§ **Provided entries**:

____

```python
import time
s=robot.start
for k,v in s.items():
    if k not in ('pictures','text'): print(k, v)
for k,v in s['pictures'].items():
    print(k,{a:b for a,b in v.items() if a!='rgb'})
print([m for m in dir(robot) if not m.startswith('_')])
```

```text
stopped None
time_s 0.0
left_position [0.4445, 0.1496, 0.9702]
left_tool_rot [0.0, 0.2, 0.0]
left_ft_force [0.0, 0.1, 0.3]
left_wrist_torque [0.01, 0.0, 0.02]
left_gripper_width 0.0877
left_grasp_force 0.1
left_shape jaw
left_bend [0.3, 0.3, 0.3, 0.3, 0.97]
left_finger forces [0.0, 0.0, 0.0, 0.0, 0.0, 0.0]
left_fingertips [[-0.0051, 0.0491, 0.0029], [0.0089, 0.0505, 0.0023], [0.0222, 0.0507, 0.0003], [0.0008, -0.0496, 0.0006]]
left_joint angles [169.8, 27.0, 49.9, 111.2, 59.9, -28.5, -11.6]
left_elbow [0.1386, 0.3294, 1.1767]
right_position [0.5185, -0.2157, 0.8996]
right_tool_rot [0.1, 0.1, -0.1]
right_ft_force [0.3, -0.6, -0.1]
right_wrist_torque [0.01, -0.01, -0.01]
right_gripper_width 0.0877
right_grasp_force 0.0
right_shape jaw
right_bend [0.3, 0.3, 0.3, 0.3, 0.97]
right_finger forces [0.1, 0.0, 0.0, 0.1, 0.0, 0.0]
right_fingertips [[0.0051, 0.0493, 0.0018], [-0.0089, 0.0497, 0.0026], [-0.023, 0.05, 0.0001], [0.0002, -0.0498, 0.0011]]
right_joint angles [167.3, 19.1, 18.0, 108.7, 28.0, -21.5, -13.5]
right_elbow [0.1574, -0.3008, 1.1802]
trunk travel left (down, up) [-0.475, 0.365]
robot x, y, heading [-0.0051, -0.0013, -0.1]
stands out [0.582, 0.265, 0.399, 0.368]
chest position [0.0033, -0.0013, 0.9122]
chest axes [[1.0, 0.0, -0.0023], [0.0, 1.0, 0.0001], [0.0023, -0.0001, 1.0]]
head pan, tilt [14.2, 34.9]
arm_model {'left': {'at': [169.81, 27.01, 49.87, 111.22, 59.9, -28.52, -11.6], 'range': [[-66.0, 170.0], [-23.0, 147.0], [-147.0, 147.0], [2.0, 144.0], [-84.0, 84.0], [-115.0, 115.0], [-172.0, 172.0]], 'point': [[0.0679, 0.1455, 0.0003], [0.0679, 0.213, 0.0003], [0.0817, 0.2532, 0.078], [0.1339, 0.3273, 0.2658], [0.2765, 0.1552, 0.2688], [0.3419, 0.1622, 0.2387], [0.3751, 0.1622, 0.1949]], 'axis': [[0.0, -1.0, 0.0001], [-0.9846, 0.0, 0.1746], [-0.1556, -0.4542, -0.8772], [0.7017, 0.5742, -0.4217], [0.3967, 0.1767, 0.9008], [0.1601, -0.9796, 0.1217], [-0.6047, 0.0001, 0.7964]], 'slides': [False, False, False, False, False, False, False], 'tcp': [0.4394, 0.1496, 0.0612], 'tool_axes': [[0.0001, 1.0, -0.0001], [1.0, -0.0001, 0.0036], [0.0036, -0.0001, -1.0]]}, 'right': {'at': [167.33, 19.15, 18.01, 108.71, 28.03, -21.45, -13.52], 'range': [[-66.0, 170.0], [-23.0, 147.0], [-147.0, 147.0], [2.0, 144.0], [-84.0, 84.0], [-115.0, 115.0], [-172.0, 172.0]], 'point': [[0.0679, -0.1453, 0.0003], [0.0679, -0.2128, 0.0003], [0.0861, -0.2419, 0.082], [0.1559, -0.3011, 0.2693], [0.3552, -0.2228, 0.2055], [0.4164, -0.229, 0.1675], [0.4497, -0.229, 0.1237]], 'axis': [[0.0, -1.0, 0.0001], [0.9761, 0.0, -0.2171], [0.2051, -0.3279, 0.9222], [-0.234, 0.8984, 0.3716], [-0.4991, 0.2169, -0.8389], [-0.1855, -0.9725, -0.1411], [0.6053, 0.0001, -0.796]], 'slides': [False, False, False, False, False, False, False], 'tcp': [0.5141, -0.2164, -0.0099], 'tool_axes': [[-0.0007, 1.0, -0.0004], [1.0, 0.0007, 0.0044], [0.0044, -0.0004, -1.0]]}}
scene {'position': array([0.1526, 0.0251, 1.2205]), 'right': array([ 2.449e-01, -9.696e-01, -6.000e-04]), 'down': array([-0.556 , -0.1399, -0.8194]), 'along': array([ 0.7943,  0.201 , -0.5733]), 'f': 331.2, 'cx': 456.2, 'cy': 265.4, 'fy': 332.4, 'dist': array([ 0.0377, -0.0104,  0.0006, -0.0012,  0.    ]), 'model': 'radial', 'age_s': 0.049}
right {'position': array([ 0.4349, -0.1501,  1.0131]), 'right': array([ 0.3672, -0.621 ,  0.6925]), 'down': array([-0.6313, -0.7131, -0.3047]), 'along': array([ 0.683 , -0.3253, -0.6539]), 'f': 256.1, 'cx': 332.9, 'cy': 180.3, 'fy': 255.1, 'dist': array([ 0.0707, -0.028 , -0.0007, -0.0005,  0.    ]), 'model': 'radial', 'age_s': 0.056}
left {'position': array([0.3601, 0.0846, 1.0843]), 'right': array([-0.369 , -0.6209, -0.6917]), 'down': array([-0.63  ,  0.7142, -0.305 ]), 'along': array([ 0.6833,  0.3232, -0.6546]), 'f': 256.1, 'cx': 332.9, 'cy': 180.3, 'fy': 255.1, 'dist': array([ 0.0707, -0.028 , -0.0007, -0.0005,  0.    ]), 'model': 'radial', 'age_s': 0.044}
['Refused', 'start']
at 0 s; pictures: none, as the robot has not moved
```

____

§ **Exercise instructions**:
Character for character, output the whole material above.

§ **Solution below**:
```python
import time
s=robot.start
for k,v in s.items():
    if k not in ('pictures','text'): print(k, v)
for k,v in s['pictures'].items():
    print(k,{a:b for a,b in v.items() if a!='rgb'})
print([m for m in dir(robot) if not m.startswith('_')])
```

```text
stopped None
time_s 0.0
left_position [0.4445, 0.1496, 0.9702]
left_tool_rot [0.0, 0.2, 0.0]
left_ft_force [0.0, 0.1, 0.3]
left_wrist_torque [0.01, 0.0, 0.02]
left_gripper_width 0.0877
left_grasp_force 0.1
left_shape jaw
left_bend [0.3, 0.3, 0.3, 0.3, 0.97]
left_finger forces [0.0, 0.0, 0.0, 0.0, 0.0, 0.0]
left_fingertips [[-0.0051, 0.0491, 0.0029], [0.0089, 0.0505, 0.0023], [0.0222, 0.0507, 0.0003], [0.0008, -0.0496, 0.0006]]
left_joint angles [169.8, 27.0, 49.9, 111.2, 59.9, -28.5, -11.6]
left_elbow [0.1386, 0.3294, 1.1767]
right_position [0.5185, -0.2157, 0.8996]
right_tool_rot [0.1, 0.1, -0.1]
right_ft_force [0.3, -0.6, -0.1]
right_wrist_torque [0.01, -0.01, -0.01]
right_gripper_width 0.0877
right_grasp_force 0.0
right_shape jaw
right_bend [0.3, 0.3, 0.3, 0.3, 0.97]
right_finger forces [0.1, 0.0, 0.0, 0.1, 0.0, 0.0]
right_fingertips [[0.0051, 0.0493, 0.0018], [-0.0089, 0.0497, 0.0026], [-0.023, 0.05, 0.0001], [0.0002, -0.0498, 0.0011]]
right_joint angles [167.3, 19.1, 18.0, 108.7, 28.0, -21.5, -13.5]
right_elbow [0.1574, -0.3008, 1.1802]
trunk travel left (down, up) [-0.475, 0.365]
robot x, y, heading [-0.0051, -0.0013, -0.1]
stands out [0.582, 0.265, 0.399, 0.368]
chest position [0.0033, -0.0013, 0.9122]
chest axes [[1.0, 0.0, -0.0023], [0.0, 1.0, 0.0001], [0.0023, -0.0001, 1.0]]
head pan, tilt [14.2, 34.9]
arm_model {'left': {'at': [169.81, 27.01, 49.87, 111.22, 59.9, -28.52, -11.6], 'range': [[-66.0, 170.0], [-23.0, 147.0], [-147.0, 147.0], [2.0, 144.0], [-84.0, 84.0], [-115.0, 115.0], [-172.0, 172.0]], 'point': [[0.0679, 0.1455, 0.0003], [0.0679, 0.213, 0.0003], [0.0817, 0.2532, 0.078], [0.1339, 0.3273, 0.2658], [0.2765, 0.1552, 0.2688], [0.3419, 0.1622, 0.2387], [0.3751, 0.1622, 0.1949]], 'axis': [[0.0, -1.0, 0.0001], [-0.9846, 0.0, 0.1746], [-0.1556, -0.4542, -0.8772], [0.7017, 0.5742, -0.4217], [0.3967, 0.1767, 0.9008], [0.1601, -0.9796, 0.1217], [-0.6047, 0.0001, 0.7964]], 'slides': [False, False, False, False, False, False, False], 'tcp': [0.4394, 0.1496, 0.0612], 'tool_axes': [[0.0001, 1.0, -0.0001], [1.0, -0.0001, 0.0036], [0.0036, -0.0001, -1.0]]}, 'right': {'at': [167.33, 19.15, 18.01, 108.71, 28.03, -21.45, -13.52], 'range': [[-66.0, 170.0], [-23.0, 147.0], [-147.0, 147.0], [2.0, 144.0], [-84.0, 84.0], [-115.0, 115.0], [-172.0, 172.0]], 'point': [[0.0679, -0.1453, 0.0003], [0.0679, -0.2128, 0.0003], [0.0861, -0.2419, 0.082], [0.1559, -0.3011, 0.2693], [0.3552, -0.2228, 0.2055], [0.4164, -0.229, 0.1675], [0.4497, -0.229, 0.1237]], 'axis': [[0.0, -1.0, 0.0001], [0.9761, 0.0, -0.2171], [0.2051, -0.3279, 0.9222], [-0.234, 0.8984, 0.3716], [-0.4991, 0.2169, -0.8389], [-0.1855, -0.9725, -0.1411], [0.6053, 0.0001, -0.796]], 'slides': [False, False, False, False, False, False, False], 'tcp': [0.5141, -0.2164, -0.0099], 'tool_axes': [[-0.0007, 1.0, -0.0004], [1.0, 0.0007, 0.0044], [0.0044, -0.0004, -1.0]]}}
scene {'position': array([0.1526, 0.0251, 1.2205]), 'right': array([ 2.449e-01, -9.696e-01, -6.000e-04]), 'down': array([-0.556 , -0.1399, -0.8194]), 'along': array([ 0.7943,  0.201 , -0.5733]), 'f': 331.2, 'cx': 456.2, 'cy': 265.4, 'fy': 332.4, 'dist': array([ 0.0377, -0.0104,  0.0006, -0.0012,  0.    ]), 'model': 'radial', 'age_s': 0.049}
right {'position': array([ 0.4349, -0.1501,  1.0131]), 'right': array([ 0.3672, -0.621 ,  0.6925]), 'down': array([-0.6313, -0.7131, -0.3047]), 'along': array([ 0.683 , -0.3253, -0.6539]), 'f': 256.1, 'cx': 332.9, 'cy': 180.3, 'fy': 255.1, 'dist': array([ 0.0707, -0.028 , -0.0007, -0.0005,  0.    ]), 'model': 'radial', 'age_s': 0.056}
left {'position': array([0.3601, 0.0846, 1.0843]), 'right': array([-0.369 , -0.6209, -0.6917]), 'down': array([-0.63  ,  0.7142, -0.305 ]), 'along': array([ 0.6833,  0.3232, -0.6546]), 'f': 256.1, 'cx': 332.9, 'cy': 180.3, 'fy': 255.1, 'dist': array([ 0.0707, -0.028 , -0.0007, -0.0005,  0.    ]), 'model': 'radial', 'age_s': 0.044}
['Refused', 'start']
at 0 s; pictures: none, as the robot has not moved
```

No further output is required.